Не иначе как в голове зашумело. Это еще куда ни шло. А ведь могла оказаться шептунья. Не заснул на ходу – и на том спасибо.
Или заснул?
Дэвид посмотрел с горки вниз: у поворота на Монтерей-драйв светил здоровенный уличный фонарь. И мимо как раз проезжали те парни, увозя с собой все звуки. Тут Дэвид заметил чью-то тень. В лужице света остановился пешеход. Ждал и насвистывал. Насвистывал и ждал. А мотив звучал почти как
«Голубая луна».
У Дэвида на затылке волосы встали дыбом.
На углу тебе делать нечего.
Держись подальше от этого типа.
Чтобы сократить путь, малыш Дэвид Олсон пробирался задворками.

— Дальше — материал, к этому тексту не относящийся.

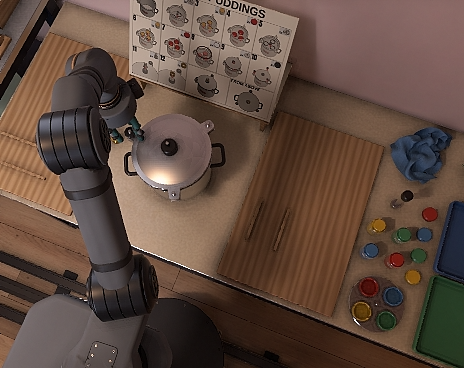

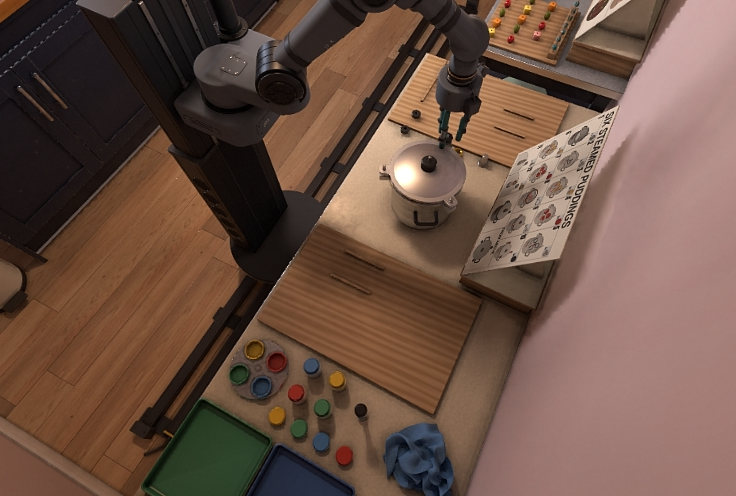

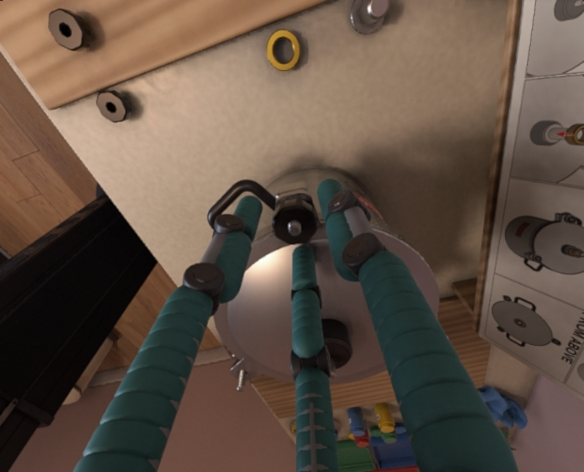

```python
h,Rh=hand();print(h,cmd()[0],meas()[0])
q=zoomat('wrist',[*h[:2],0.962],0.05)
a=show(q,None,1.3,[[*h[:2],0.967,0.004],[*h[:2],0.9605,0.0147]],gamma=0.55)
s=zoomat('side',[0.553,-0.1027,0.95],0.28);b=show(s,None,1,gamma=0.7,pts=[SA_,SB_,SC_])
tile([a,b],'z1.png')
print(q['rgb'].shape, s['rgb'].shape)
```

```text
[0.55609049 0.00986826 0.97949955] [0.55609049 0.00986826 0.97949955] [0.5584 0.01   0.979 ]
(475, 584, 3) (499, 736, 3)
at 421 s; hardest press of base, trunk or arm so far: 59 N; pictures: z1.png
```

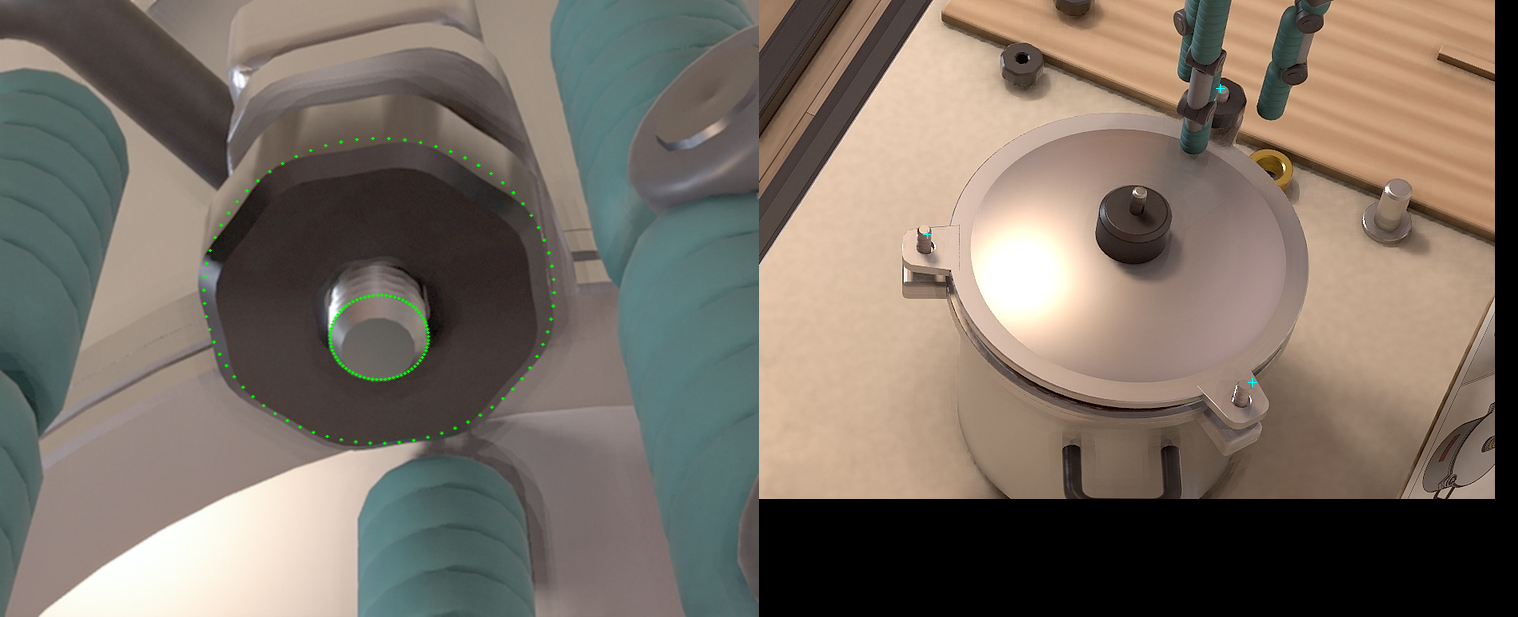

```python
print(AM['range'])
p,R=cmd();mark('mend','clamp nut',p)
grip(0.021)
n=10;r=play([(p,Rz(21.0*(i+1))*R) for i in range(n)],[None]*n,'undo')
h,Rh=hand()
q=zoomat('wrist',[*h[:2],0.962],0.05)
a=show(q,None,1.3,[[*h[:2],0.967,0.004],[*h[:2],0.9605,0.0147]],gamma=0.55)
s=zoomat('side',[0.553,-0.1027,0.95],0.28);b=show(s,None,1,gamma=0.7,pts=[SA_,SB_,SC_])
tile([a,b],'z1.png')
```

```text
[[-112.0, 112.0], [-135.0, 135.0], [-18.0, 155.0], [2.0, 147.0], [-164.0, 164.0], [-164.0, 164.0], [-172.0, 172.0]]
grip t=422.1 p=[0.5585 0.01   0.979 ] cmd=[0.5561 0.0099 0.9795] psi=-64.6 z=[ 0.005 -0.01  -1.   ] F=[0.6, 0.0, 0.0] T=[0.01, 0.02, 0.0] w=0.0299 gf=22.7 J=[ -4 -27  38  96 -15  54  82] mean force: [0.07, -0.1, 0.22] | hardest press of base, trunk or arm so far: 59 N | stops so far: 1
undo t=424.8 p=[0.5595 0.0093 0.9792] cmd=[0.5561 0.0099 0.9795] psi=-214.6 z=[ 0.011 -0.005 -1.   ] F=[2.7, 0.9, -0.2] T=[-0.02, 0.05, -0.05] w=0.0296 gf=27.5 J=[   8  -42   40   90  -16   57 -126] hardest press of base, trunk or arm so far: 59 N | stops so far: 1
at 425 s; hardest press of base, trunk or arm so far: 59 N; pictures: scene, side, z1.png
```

На цыпочках подошел к старой изгороди. Смотри, чтобы тебя не услышали. И не увидели. Ты сошел с асфальта. Это опасно. Подняв голову, он заглянул в окно, где молоденькая нянька обнималась со своим дружком – будто не слышала, как ребенок заходится плачем. Вот только плач смахивал на мяуканье. Дэвид по-прежнему был уверен, что это не сон, но поделиться ни с кем не мог – с каждым шагом такая возможность таяла. Он прополз под изгородью; пижамные штаны облепила мокрая трава. Ясное дело, от мамы этого не скроешь. Придется самому простирнуть. Ну да ладно, ему не привыкать – в последнее время он снова начал по ночам писаться в кровати. И каждое утро застирывал простыню. Не мог он допустить, чтобы мама узнала. Она станет вопросы задавать. А он и ответить не сумеет.
Вслух – точно не сумеет.
Он двинулся дальше, через рощицу за домом семейства Марука. Мимо качелей, которые смастерил мистер Марука с сыновьями. После трудового дня каждого из мальчишек всегда ожидало два кругляша печенья «Орео» и стакан молока. Малыш Дэвид Олсон пару раз приходил им помогать. Какое объеденье это «Орео». Особенно когда в молоко макаешь.
– Дэвид?
Шепот сделался громче. Дэвид оглянулся. Никого. Вгляделся туда, где заканчивались строения, – в темноту, рассеченную фонарем. Человечья тень исчезла. Да и самого пешехода след простыл. А вдруг он тут, за спиной? Ох, только бы не эта шептунья. Только бы не провалиться в сон.
Хрясь.
Сзади треснула сухая ветка. Забыв об ушибленной ноге, Дэвид бросился наутек. Через лужайку Прузансов – на Кармелл-драйв, оттуда налево. За спиной хрипели псы. Подбирались все ближе. Но никаких псов не было. Одни звуки. Как сны. Как плач младенца-котенка. Погоня не прекращалась. Он прибавил ходу. Башмаки шлепали по мокрому тротуару. Шмяк-шмяк-шмяк – ни дать ни взять мокрые старушечьи поцелуи.